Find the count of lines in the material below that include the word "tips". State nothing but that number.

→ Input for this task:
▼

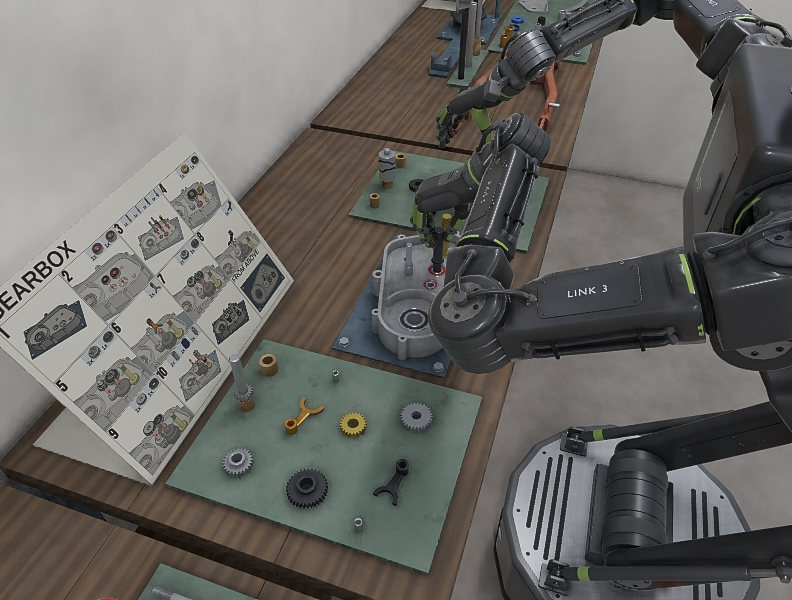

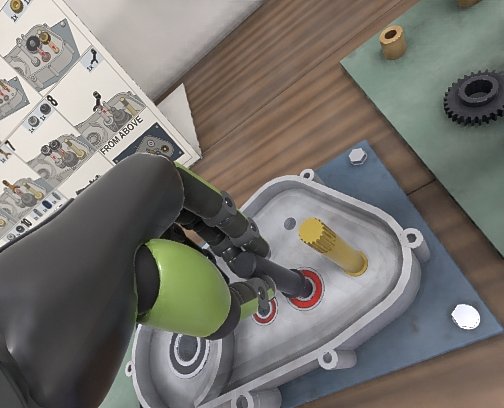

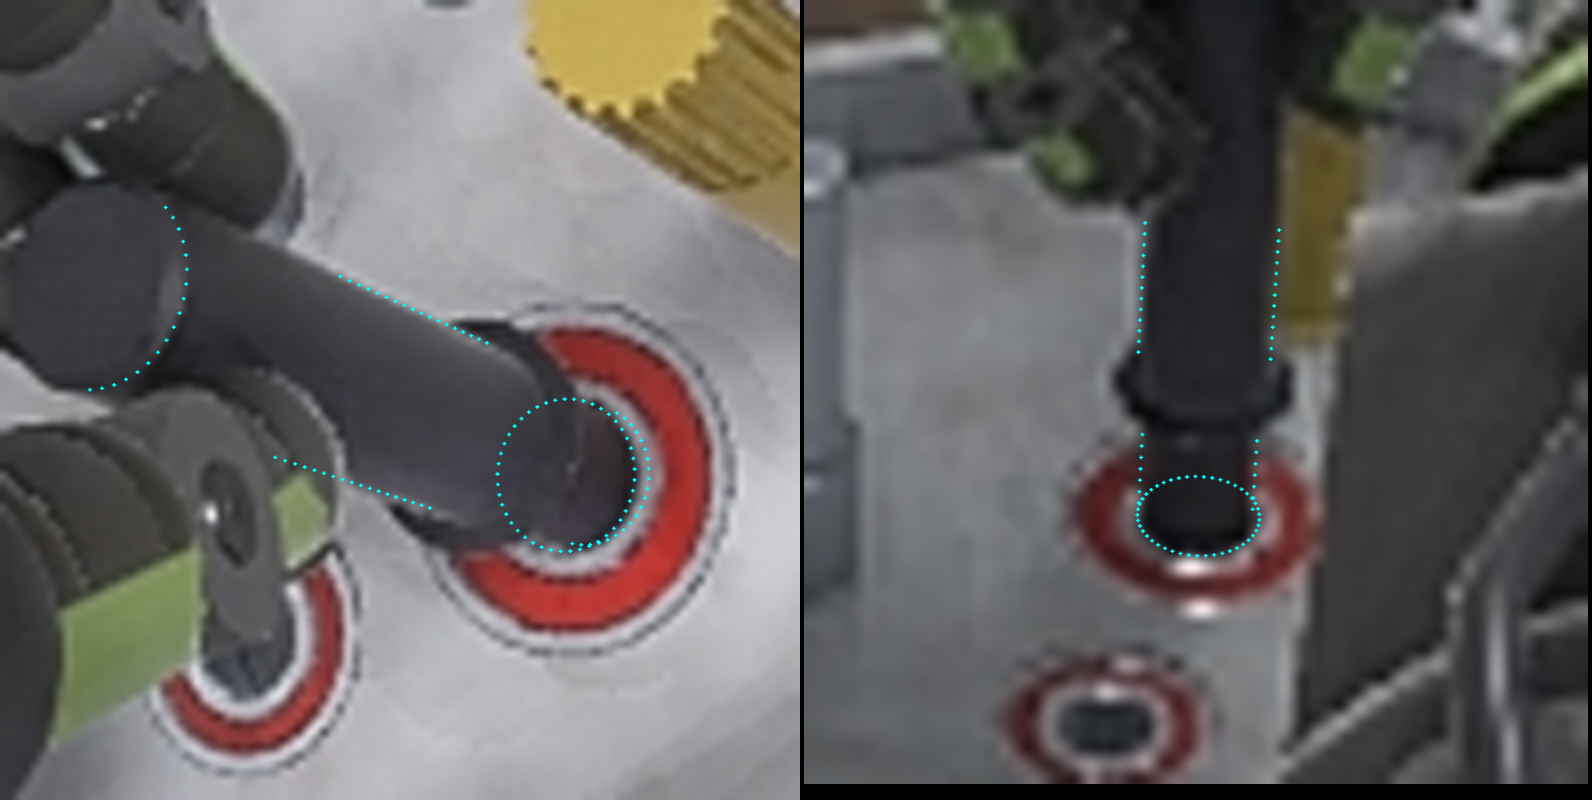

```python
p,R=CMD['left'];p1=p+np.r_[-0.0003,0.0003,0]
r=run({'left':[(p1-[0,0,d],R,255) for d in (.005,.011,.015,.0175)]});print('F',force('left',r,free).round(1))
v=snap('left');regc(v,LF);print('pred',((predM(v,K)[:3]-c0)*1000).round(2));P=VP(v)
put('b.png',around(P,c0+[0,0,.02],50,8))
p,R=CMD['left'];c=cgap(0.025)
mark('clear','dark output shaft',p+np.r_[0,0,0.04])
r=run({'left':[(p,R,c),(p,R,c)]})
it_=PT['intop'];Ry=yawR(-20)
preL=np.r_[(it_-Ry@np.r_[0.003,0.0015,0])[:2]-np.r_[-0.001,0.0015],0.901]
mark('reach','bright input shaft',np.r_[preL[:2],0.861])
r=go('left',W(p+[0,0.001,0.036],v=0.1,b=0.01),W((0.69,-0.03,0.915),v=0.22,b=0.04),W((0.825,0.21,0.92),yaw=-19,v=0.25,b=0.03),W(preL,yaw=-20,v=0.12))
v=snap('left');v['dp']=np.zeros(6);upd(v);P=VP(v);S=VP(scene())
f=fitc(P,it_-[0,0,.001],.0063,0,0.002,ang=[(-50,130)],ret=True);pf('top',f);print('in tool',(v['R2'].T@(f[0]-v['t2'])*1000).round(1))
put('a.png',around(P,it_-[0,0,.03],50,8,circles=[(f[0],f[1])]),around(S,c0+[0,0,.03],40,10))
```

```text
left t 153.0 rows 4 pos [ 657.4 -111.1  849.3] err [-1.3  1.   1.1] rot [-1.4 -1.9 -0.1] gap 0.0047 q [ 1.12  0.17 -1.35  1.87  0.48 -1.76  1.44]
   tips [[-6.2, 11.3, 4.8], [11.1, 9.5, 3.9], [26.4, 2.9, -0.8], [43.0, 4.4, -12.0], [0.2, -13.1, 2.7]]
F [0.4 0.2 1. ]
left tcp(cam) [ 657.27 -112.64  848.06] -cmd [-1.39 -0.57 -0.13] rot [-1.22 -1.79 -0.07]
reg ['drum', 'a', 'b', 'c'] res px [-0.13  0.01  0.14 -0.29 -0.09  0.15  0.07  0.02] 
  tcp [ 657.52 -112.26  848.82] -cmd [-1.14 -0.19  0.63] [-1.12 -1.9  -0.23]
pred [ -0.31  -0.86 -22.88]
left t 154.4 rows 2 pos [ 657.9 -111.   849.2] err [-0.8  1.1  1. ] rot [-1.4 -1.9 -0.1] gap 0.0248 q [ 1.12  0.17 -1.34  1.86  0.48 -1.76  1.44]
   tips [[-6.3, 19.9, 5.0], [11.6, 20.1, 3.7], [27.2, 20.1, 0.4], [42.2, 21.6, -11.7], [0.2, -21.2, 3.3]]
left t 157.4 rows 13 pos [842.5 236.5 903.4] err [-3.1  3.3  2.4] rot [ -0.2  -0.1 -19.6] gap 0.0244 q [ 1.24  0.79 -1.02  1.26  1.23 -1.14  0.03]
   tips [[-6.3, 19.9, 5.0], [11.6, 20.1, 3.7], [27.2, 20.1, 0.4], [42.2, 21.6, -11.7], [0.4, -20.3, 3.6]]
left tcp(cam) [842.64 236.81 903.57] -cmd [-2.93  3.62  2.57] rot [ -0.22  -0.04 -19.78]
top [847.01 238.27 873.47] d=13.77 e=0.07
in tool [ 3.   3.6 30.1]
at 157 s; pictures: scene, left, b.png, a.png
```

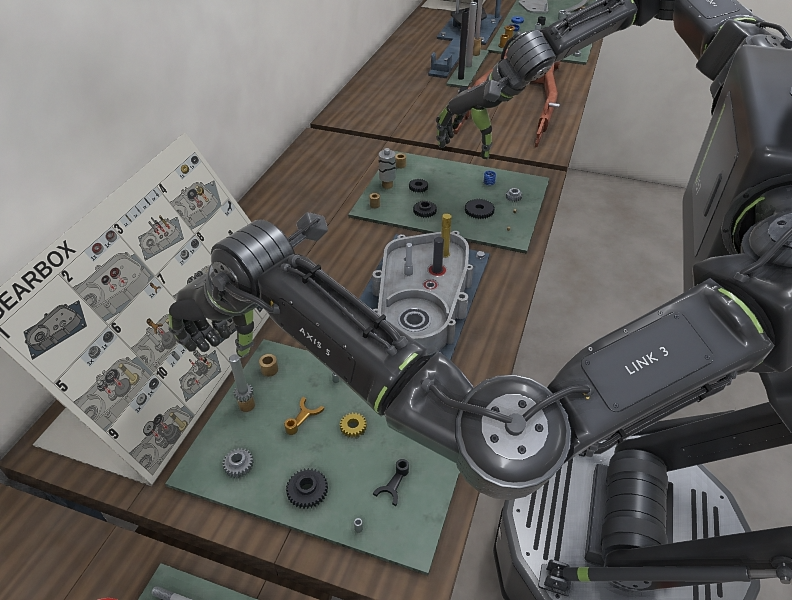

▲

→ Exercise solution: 3